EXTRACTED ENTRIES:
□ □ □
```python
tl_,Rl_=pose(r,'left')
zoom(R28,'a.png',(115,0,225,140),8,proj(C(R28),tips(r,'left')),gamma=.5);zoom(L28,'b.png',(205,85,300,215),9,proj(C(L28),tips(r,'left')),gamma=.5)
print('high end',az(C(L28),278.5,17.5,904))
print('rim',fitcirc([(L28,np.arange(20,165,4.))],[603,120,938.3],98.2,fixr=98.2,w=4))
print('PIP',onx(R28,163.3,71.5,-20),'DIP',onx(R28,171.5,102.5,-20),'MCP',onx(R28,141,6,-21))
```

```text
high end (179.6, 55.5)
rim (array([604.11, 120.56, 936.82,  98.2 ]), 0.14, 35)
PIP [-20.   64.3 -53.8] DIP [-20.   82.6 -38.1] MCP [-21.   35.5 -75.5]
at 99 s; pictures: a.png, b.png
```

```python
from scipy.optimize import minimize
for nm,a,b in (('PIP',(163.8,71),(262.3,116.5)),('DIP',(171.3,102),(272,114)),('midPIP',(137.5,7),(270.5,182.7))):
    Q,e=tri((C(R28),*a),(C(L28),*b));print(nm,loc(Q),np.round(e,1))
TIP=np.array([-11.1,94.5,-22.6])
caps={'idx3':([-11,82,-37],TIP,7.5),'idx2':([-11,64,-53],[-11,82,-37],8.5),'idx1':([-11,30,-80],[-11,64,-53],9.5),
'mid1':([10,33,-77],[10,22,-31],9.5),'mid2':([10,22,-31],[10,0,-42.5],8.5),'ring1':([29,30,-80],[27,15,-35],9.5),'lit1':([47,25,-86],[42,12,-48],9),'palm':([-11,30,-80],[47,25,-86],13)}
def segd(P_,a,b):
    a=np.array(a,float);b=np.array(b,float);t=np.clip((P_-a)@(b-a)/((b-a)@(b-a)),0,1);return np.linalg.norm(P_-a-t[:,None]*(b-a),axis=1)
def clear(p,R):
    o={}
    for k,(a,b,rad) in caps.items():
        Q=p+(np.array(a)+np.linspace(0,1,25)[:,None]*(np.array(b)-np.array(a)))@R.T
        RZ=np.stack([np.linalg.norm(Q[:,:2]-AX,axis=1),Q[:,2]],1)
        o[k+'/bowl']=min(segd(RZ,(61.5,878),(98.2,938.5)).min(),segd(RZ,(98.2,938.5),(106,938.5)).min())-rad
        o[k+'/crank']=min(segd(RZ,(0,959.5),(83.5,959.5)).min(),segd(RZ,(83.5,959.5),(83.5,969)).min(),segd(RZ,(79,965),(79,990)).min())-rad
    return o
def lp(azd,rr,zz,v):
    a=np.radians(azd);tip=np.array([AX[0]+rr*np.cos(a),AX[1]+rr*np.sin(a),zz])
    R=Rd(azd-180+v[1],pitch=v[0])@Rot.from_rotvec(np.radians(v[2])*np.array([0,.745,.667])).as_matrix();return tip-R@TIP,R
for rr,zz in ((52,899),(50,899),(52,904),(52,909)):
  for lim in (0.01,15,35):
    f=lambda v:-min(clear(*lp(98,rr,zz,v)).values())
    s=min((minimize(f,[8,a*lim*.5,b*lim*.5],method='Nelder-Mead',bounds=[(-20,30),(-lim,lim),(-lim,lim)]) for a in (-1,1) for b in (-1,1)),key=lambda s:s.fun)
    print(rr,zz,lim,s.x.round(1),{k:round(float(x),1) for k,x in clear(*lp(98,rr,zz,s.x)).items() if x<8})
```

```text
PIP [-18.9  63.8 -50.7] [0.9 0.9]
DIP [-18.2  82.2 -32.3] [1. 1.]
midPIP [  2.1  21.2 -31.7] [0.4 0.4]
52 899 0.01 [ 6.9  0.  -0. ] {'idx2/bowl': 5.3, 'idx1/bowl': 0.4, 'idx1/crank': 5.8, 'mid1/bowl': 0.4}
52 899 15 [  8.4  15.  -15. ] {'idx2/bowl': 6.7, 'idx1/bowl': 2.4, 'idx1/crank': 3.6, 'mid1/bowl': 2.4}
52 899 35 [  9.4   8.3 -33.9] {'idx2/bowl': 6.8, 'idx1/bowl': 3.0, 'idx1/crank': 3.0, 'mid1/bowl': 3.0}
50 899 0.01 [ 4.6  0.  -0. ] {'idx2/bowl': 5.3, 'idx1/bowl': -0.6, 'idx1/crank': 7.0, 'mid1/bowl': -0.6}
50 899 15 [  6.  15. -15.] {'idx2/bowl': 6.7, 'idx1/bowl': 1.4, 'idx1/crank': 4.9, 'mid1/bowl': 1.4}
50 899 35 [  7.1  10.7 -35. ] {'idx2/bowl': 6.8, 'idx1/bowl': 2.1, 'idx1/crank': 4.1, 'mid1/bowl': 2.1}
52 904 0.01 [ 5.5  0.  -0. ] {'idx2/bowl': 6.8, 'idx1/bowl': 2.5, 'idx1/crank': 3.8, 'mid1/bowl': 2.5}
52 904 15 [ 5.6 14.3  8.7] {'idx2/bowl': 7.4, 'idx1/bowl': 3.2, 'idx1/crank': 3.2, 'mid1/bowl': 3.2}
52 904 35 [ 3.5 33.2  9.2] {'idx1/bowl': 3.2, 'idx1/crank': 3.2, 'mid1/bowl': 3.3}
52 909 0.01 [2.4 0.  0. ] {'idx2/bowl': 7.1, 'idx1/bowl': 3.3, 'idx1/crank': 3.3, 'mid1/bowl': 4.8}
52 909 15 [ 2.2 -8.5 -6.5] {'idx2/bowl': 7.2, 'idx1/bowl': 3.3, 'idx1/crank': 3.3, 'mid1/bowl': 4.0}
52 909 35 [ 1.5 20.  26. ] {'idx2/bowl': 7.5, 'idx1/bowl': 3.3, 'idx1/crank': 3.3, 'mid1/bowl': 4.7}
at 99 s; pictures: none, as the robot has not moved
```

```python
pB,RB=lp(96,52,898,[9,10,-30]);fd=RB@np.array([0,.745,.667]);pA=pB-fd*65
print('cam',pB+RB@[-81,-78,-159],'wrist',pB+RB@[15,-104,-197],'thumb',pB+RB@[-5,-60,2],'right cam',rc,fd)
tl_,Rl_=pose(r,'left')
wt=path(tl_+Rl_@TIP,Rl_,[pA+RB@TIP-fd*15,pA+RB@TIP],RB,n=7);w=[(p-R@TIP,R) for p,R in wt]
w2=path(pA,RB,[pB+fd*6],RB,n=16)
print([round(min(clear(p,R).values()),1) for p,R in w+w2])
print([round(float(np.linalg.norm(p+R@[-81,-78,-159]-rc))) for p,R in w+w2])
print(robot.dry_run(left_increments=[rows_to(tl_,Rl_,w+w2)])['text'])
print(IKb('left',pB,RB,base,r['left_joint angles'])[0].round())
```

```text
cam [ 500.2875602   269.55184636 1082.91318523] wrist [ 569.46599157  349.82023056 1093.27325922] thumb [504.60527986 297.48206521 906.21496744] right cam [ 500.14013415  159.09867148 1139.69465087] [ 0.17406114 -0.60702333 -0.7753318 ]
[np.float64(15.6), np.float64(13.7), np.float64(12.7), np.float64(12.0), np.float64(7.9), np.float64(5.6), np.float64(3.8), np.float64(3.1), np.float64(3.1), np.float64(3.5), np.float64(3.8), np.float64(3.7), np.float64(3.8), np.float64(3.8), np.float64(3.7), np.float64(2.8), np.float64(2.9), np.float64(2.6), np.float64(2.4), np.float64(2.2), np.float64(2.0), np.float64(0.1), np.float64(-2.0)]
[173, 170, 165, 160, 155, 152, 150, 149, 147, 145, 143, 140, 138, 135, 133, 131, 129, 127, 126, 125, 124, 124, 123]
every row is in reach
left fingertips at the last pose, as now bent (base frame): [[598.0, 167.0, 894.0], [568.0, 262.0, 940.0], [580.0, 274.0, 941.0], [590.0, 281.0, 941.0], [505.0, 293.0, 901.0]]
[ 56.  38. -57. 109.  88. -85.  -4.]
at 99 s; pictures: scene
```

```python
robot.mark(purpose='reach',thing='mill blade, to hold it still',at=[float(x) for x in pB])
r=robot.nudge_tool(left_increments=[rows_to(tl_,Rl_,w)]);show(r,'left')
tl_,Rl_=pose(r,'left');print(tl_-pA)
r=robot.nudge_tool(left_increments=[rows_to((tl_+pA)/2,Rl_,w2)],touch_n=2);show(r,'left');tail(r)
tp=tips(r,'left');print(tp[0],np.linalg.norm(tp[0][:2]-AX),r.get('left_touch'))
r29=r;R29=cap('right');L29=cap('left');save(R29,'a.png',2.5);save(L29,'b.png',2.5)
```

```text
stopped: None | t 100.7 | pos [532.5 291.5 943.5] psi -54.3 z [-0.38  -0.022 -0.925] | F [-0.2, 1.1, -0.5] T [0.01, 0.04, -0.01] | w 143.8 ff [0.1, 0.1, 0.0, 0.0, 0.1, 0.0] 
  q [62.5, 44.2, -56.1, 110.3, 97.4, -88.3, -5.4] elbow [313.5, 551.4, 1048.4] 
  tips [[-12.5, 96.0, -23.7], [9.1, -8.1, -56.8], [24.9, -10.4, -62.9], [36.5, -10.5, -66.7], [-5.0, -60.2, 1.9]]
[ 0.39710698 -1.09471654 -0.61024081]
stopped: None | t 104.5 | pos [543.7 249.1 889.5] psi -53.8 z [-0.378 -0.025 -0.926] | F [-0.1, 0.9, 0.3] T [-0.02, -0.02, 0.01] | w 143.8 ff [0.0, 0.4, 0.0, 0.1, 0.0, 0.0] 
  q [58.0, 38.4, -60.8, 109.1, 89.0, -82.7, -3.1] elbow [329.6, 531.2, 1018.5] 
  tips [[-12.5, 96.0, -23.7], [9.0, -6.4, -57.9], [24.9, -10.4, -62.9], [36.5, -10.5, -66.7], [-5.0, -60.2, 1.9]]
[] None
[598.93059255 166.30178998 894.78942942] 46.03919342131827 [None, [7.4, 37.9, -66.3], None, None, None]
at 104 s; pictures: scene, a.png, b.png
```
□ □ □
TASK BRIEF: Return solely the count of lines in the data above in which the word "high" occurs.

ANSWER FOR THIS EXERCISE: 2